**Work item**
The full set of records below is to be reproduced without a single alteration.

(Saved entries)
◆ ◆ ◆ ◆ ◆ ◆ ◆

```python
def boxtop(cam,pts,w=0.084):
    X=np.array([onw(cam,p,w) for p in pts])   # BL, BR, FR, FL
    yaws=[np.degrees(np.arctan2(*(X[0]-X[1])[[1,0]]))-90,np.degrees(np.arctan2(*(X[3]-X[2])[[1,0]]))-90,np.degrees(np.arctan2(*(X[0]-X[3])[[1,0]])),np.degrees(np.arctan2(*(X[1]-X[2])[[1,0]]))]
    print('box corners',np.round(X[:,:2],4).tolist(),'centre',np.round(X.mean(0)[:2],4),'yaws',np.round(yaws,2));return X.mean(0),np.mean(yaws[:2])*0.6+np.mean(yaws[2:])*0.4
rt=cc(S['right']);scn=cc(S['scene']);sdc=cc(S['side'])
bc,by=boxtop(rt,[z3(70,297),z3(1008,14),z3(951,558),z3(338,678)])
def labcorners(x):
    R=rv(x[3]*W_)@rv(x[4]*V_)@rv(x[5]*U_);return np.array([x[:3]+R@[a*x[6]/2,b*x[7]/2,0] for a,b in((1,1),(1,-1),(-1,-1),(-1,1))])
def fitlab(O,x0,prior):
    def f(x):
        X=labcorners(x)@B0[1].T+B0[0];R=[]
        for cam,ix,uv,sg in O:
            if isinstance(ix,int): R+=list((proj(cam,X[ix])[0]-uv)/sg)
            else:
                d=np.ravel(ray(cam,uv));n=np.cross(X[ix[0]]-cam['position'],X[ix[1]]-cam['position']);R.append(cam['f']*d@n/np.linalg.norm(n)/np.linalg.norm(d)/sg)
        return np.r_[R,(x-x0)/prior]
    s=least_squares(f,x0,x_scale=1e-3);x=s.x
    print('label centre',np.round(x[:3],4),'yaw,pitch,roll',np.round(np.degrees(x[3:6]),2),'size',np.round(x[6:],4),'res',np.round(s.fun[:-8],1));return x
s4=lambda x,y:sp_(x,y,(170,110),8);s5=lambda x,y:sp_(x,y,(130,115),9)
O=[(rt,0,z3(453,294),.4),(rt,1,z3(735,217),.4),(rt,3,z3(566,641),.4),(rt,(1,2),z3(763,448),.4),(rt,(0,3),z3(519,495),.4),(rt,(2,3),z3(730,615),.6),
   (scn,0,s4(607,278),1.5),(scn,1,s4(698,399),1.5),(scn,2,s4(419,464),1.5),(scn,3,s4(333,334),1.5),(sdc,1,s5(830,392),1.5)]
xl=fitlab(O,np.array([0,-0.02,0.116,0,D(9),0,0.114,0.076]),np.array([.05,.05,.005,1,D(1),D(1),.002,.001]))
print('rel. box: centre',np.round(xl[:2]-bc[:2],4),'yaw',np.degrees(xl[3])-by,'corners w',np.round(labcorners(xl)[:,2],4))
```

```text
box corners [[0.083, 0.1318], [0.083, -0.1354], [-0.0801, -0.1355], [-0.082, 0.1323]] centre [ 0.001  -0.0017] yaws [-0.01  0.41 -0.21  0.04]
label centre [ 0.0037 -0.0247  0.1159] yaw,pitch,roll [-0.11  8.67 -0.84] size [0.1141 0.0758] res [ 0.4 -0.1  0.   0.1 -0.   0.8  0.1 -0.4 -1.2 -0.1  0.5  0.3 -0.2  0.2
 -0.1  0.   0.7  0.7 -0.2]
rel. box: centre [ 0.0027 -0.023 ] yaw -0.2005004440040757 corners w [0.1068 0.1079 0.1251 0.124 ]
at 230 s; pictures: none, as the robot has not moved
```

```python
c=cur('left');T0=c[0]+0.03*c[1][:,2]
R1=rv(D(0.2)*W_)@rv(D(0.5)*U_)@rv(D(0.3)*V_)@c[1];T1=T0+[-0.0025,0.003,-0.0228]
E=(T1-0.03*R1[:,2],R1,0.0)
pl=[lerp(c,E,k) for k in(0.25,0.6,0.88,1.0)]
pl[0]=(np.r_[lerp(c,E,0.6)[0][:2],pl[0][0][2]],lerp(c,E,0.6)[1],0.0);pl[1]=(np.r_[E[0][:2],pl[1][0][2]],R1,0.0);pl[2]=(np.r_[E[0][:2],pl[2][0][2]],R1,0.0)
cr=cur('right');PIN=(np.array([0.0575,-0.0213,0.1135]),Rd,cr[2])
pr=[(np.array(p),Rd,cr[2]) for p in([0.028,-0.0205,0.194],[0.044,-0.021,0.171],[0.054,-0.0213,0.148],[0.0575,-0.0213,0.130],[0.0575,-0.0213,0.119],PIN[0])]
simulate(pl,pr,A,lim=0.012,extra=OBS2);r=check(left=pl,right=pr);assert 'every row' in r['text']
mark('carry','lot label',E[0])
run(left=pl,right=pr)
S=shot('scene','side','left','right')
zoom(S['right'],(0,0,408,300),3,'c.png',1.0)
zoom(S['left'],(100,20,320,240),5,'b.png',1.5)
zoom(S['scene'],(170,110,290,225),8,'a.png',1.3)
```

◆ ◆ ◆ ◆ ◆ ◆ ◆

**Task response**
```python
def boxtop(cam,pts,w=0.084):
    X=np.array([onw(cam,p,w) for p in pts])   # BL, BR, FR, FL
    yaws=[np.degrees(np.arctan2(*(X[0]-X[1])[[1,0]]))-90,np.degrees(np.arctan2(*(X[3]-X[2])[[1,0]]))-90,np.degrees(np.arctan2(*(X[0]-X[3])[[1,0]])),np.degrees(np.arctan2(*(X[1]-X[2])[[1,0]]))]
    print('box corners',np.round(X[:,:2],4).tolist(),'centre',np.round(X.mean(0)[:2],4),'yaws',np.round(yaws,2));return X.mean(0),np.mean(yaws[:2])*0.6+np.mean(yaws[2:])*0.4
rt=cc(S['right']);scn=cc(S['scene']);sdc=cc(S['side'])
bc,by=boxtop(rt,[z3(70,297),z3(1008,14),z3(951,558),z3(338,678)])
def labcorners(x):
    R=rv(x[3]*W_)@rv(x[4]*V_)@rv(x[5]*U_);return np.array([x[:3]+R@[a*x[6]/2,b*x[7]/2,0] for a,b in((1,1),(1,-1),(-1,-1),(-1,1))])
def fitlab(O,x0,prior):
    def f(x):
        X=labcorners(x)@B0[1].T+B0[0];R=[]
        for cam,ix,uv,sg in O:
            if isinstance(ix,int): R+=list((proj(cam,X[ix])[0]-uv)/sg)
            else:
                d=np.ravel(ray(cam,uv));n=np.cross(X[ix[0]]-cam['position'],X[ix[1]]-cam['position']);R.append(cam['f']*d@n/np.linalg.norm(n)/np.linalg.norm(d)/sg)
        return np.r_[R,(x-x0)/prior]
    s=least_squares(f,x0,x_scale=1e-3);x=s.x
    print('label centre',np.round(x[:3],4),'yaw,pitch,roll',np.round(np.degrees(x[3:6]),2),'size',np.round(x[6:],4),'res',np.round(s.fun[:-8],1));return x
s4=lambda x,y:sp_(x,y,(170,110),8);s5=lambda x,y:sp_(x,y,(130,115),9)
O=[(rt,0,z3(453,294),.4),(rt,1,z3(735,217),.4),(rt,3,z3(566,641),.4),(rt,(1,2),z3(763,448),.4),(rt,(0,3),z3(519,495),.4),(rt,(2,3),z3(730,615),.6),
   (scn,0,s4(607,278),1.5),(scn,1,s4(698,399),1.5),(scn,2,s4(419,464),1.5),(scn,3,s4(333,334),1.5),(sdc,1,s5(830,392),1.5)]
xl=fitlab(O,np.array([0,-0.02,0.116,0,D(9),0,0.114,0.076]),np.array([.05,.05,.005,1,D(1),D(1),.002,.001]))
print('rel. box: centre',np.round(xl[:2]-bc[:2],4),'yaw',np.degrees(xl[3])-by,'corners w',np.round(labcorners(xl)[:,2],4))
```

```text
box corners [[0.083, 0.1318], [0.083, -0.1354], [-0.0801, -0.1355], [-0.082, 0.1323]] centre [ 0.001  -0.0017] yaws [-0.01  0.41 -0.21  0.04]
label centre [ 0.0037 -0.0247  0.1159] yaw,pitch,roll [-0.11  8.67 -0.84] size [0.1141 0.0758] res [ 0.4 -0.1  0.   0.1 -0.   0.8  0.1 -0.4 -1.2 -0.1  0.5  0.3 -0.2  0.2
 -0.1  0.   0.7  0.7 -0.2]
rel. box: centre [ 0.0027 -0.023 ] yaw -0.2005004440040757 corners w [0.1068 0.1079 0.1251 0.124 ]
at 230 s; pictures: none, as the robot has not moved
```

```python
c=cur('left');T0=c[0]+0.03*c[1][:,2]
R1=rv(D(0.2)*W_)@rv(D(0.5)*U_)@rv(D(0.3)*V_)@c[1];T1=T0+[-0.0025,0.003,-0.0228]
E=(T1-0.03*R1[:,2],R1,0.0)
pl=[lerp(c,E,k) for k in(0.25,0.6,0.88,1.0)]
pl[0]=(np.r_[lerp(c,E,0.6)[0][:2],pl[0][0][2]],lerp(c,E,0.6)[1],0.0);pl[1]=(np.r_[E[0][:2],pl[1][0][2]],R1,0.0);pl[2]=(np.r_[E[0][:2],pl[2][0][2]],R1,0.0)
cr=cur('right');PIN=(np.array([0.0575,-0.0213,0.1135]),Rd,cr[2])
pr=[(np.array(p),Rd,cr[2]) for p in([0.028,-0.0205,0.194],[0.044,-0.021,0.171],[0.054,-0.0213,0.148],[0.0575,-0.0213,0.130],[0.0575,-0.0213,0.119],PIN[0])]
simulate(pl,pr,A,lim=0.012,extra=OBS2);r=check(left=pl,right=pr);assert 'every row' in r['text']
mark('carry','lot label',E[0])
run(left=pl,right=pr)
S=shot('scene','side','left','right')
zoom(S['right'],(0,0,408,300),3,'c.png',1.0)
zoom(S['left'],(100,20,320,240),5,'b.png',1.5)
zoom(S['scene'],(170,110,290,225),8,'a.png',1.3)
```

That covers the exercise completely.